Однако слова остаются словами, но что делать с собственным разбитым сердцем – Ольга не знала. Она похудела и подурнела так, что в ней невозможно было узнать гордую красавицу, ещё три месяца назад танцевавшую на столичных балах. Теперь Ольга пропадала в ближайшем женском монастыре, выстаивая там все службы.
Заботы об отце легли на плечи Кати. Она целыми днями просиживала у постели графа, читала ему, поила чаем, давала лекарства, пыталась развеселить, вспоминая милые времена своего детства. Может, случилось чудо, или помогла любовь дочери, но через два месяца после смерти жены Павлу Петровичу наконец стало легче, и он начал подниматься с постели.
– Катюша, я знаю, зачем Всевышний вернул мне силы, – однажды признался граф. – Дело в том, что я не успел выполнить свой долг. Мой род угасает, и если сейчас не поторопиться, то имения и титул со временем отойдут казне, а как вы станете жить одни-одинешеньки, мне страшно даже подумать. Помоги мне, напиши письмо государю.
Катя согласилась, и отец продиктовал ей послание к императору. Павел Петрович умолял государя о милости: выбрать подходящего жениха для графини Бельской с тем, чтобы в последствии передать титул по женской линии. Отправив письмо, старик велел пригласить друзей – отца и сына из соседнего имения – и в их присутствии продиктовал завещание, по которому имение Бельцы вместе с титулом отходило мужу старшей дочери, а остальное имущество делилось поровну и передавалось его детям без всяких условий. Соседи заверили завещание графа своими подписями, и бумагу тут же переправили в канцелярию генерал-губернатора.
Исполнив свой долг, граф с нетерпением ждал ответа государя.
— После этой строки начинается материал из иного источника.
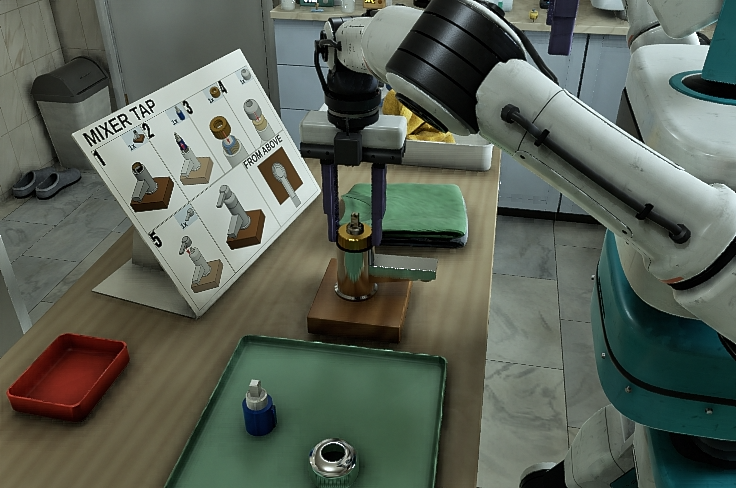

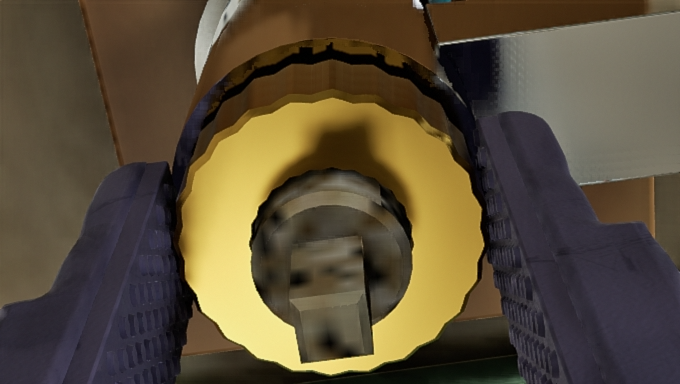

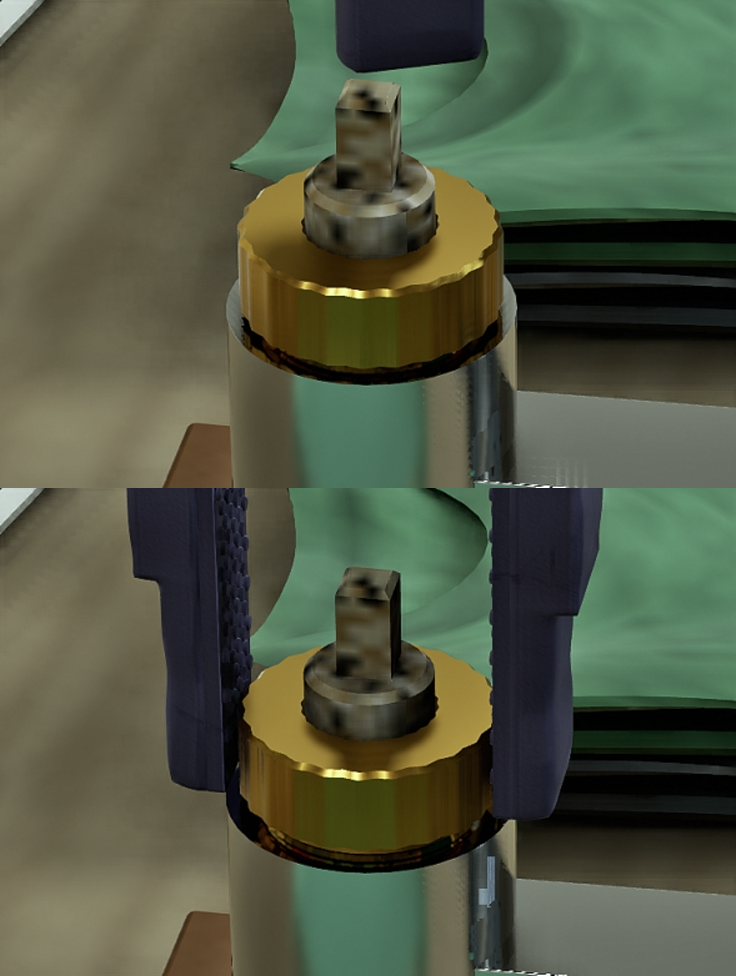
В середине ноября фельдъегерь привез в Бельцы царский указ о том, что титул Павла Петровича после его смерти будет передан по женской линии супругу старшей из замужних дочерей. В приложенном к указу письме император сообщал, что он сам выберет для графини Бельской достойного жениха, и это будет состоятельный молодой человек, по благородству рода не уступающий невесте. О принятом решении должен был рассказать сам жених. Государь обещал, что молодой человек прибудет в Бельцы не позднее Рождества.
Казалось, что тучи над многострадальной семьёй стали потихоньку рассеиваться. Павел Петрович уже чувствовал себя лучше, однако его пугало безразличие Ольги к собственной судьбе. Дочь не хотела ни думать, ни говорить о предстоящем браке. Не выпускала из рук молитвослов и оживала лишь на церковной службе.
– Дочка, подумай о нас с Катей, – просил граф, – я болен, могу умереть в любую минуту. Твоя сестра совсем молода. Вам обеим нужна защита. Прошу тебя, встреть по-доброму выбранного государем жениха.
– Хорошо, батюшка, – не поднимая глаз, кивала Ольга, – на все воля Божья, если Всевышний захочет, ваше желание исполнится.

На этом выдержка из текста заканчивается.